Potato copyright Anne Wareham

Still being nagged by those garden writers.

I wasn’t going to do this again. I thought that there can’t be many things we’d be told to do in February that are different from January. And anyway,  you’re going to be wandering around admiring the hellebores, no time for chores.

Hellebores copyright Anne Wareham

Some hellebores to enjoy

But that won’t satisfy the garden writers. They somehow manage to get in my face with their naggings. And so I feel I must help you.

I mean – when someone headlines ‘What to tidy and sort in your garden in February’ doesn’t it make you want to run away? Tidy???? Sort???

And people object when I describe gardening as outdoor housework.

So – it goes:

What you are supposed to do.

Powerwash your paths

This assumes a you have enough cash to have proper paths you can do this to. Our paths are mostly gravel, plus that which is locally called ‘dust’. This is the clay debris that comes with the gravel if it’s not cleaned at the quarry, and it has the virtue of setting quite hard, giving us a decent solid surface. (This is sometimes known as ‘hoggin’). But power washing it would blast it to bits. Might it get rid of the moss? Moss can make the paths slippery on the slopes. But it would get rid of everything else too. Do you blast your path?

I rather like moss…..

Turn your compost heap.

Well, if you absolutely insist a compost heap is necessary, you could still refrain from damaging your back by mucking it about like this. Actually I hope you have cut down all last year’s organic growth and left it where it belongs – which is wherever it was growing. In which case your compost heap will only have whatever organic rubbish you needed to get rid of last summer and it’ll be rather pathetic.

No lawn mowings in there, I hope – after all, they can handily get picked up and plonked on the nearest bit of empty soil. Or when summer has filled up every bit of bare soil, you can start dumping it on patches of weed. It hides them for a bit even if it doesn’t manage to smother them. And these days we are told not to mow, anyway! Huzzah!

geranium emerging from mulch copyright Anne Wareham

A happy plant emerging from its own debris.

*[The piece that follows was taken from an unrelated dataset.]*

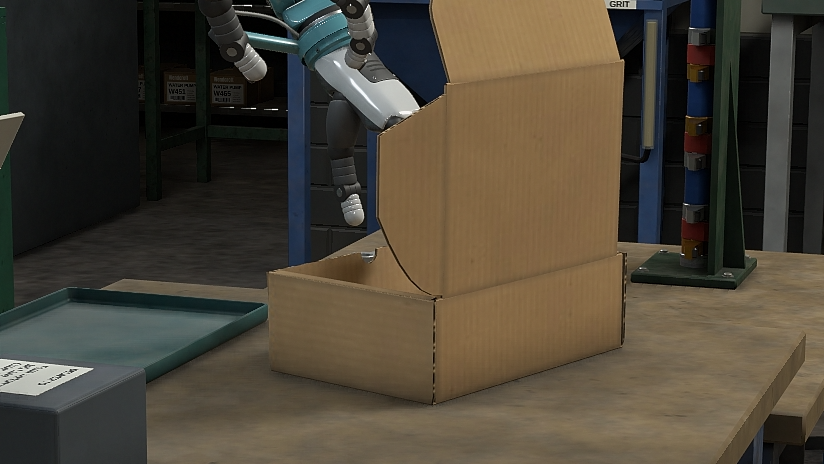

Apparently, I was told recently, compost heaps only became a thing in the 1930’s, when the infernal combustion engine had created a shortage of horse manure. That was in the days when people wanted their plants to grow tall and lush, so they could faff about staking them. These days we like to grow our plants hard and tough, neglected and self sustaining – having given up this exercise in relation to children. But still, removing the organic matter is not the best way of looking after most plants or soils, even if you do eventually try to bring it back and sprinkle it around.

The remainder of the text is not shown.